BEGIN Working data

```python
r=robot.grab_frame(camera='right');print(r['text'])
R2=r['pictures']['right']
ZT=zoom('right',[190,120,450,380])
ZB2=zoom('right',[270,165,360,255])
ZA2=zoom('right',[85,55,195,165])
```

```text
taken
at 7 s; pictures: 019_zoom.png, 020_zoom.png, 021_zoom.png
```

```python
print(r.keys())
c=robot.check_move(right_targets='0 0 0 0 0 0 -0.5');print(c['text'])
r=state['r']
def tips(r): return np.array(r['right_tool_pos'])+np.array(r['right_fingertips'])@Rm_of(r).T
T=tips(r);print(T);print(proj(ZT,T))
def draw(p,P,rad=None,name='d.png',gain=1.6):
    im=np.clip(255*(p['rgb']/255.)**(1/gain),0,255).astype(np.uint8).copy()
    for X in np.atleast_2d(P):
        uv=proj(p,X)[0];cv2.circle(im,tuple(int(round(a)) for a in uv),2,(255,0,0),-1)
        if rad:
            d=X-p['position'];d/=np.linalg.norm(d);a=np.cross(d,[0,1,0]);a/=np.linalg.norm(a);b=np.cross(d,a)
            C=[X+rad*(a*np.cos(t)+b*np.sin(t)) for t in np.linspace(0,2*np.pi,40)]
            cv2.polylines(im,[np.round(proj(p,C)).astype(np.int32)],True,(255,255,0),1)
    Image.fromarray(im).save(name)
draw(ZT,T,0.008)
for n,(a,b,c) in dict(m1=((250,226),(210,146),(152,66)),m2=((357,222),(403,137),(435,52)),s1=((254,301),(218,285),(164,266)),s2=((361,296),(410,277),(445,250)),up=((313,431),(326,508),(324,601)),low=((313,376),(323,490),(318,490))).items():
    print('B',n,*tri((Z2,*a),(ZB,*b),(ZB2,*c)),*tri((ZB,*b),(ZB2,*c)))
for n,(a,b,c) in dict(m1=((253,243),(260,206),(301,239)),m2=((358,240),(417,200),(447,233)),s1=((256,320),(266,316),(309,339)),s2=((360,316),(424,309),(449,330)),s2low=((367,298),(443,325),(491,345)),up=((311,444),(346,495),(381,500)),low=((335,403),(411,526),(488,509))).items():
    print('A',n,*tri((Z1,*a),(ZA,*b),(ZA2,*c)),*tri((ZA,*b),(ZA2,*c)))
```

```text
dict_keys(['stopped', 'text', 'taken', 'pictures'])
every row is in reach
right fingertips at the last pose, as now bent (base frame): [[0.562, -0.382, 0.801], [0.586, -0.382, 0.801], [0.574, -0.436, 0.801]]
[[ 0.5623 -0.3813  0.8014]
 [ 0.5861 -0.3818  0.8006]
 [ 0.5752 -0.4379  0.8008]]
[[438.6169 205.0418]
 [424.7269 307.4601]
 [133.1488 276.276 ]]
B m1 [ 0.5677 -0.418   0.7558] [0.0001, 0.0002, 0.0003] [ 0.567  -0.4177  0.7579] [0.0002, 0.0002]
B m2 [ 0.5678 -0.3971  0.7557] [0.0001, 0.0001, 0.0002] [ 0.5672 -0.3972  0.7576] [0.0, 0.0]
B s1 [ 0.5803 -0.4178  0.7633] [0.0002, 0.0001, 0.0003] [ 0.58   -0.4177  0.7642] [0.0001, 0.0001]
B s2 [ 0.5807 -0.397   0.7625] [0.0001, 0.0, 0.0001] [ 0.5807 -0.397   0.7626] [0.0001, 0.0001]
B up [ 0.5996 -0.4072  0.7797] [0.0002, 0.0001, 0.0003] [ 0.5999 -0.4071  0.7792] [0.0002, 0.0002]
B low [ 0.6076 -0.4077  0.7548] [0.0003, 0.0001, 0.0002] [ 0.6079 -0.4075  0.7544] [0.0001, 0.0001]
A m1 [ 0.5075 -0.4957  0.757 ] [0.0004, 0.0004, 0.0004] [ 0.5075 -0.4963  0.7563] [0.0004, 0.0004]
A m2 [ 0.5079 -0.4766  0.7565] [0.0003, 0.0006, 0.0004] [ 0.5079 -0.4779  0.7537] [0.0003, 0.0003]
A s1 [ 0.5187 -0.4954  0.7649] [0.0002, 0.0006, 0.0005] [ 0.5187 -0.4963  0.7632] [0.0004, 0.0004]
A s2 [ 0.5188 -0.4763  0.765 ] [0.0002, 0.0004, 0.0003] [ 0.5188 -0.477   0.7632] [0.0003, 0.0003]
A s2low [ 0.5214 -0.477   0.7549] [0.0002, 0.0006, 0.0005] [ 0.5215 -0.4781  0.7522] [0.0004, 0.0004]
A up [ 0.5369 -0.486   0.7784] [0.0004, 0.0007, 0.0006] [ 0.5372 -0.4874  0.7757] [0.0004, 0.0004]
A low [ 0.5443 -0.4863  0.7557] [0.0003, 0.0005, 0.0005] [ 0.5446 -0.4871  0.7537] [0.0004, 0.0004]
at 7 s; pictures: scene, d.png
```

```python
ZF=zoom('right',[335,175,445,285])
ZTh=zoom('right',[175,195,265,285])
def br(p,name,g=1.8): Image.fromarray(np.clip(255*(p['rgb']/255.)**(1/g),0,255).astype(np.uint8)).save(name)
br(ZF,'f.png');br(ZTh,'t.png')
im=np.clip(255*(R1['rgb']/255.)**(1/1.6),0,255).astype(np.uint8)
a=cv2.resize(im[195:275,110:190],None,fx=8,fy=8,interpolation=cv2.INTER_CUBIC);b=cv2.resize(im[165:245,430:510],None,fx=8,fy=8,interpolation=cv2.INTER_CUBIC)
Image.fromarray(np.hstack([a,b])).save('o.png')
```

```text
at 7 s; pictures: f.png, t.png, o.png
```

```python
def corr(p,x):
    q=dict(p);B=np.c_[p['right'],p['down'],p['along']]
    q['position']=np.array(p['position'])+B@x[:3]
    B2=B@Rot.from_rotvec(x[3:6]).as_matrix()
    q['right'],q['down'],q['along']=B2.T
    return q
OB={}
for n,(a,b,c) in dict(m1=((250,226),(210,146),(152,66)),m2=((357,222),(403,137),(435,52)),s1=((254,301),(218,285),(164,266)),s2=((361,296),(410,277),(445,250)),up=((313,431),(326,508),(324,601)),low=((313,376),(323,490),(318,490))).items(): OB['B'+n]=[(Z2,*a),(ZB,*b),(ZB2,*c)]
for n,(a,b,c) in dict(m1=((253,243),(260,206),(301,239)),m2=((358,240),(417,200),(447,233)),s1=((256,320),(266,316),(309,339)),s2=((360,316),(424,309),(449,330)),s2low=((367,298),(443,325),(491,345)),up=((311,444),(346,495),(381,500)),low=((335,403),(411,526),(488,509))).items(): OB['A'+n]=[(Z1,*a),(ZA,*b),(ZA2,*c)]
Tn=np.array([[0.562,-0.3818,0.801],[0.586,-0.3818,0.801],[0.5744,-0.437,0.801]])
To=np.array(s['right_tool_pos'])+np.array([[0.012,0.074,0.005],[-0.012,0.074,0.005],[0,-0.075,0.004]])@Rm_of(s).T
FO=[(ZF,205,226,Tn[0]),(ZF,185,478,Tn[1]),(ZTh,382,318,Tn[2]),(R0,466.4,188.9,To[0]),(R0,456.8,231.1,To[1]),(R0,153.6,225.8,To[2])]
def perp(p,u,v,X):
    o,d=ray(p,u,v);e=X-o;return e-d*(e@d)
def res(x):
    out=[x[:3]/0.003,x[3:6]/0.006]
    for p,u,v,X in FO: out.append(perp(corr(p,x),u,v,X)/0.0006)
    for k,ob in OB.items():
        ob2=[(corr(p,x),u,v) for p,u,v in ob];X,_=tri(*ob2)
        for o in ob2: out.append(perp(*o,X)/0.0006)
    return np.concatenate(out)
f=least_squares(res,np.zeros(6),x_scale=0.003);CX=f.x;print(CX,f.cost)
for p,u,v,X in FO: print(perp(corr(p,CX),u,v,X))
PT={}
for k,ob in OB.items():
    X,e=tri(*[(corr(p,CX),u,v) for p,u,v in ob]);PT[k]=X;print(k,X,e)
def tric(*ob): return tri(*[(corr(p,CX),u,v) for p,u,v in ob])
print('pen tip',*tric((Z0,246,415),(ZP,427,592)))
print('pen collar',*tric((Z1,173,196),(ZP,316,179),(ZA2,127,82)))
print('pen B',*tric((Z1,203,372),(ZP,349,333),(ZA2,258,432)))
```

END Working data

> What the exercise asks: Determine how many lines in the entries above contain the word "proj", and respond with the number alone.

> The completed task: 3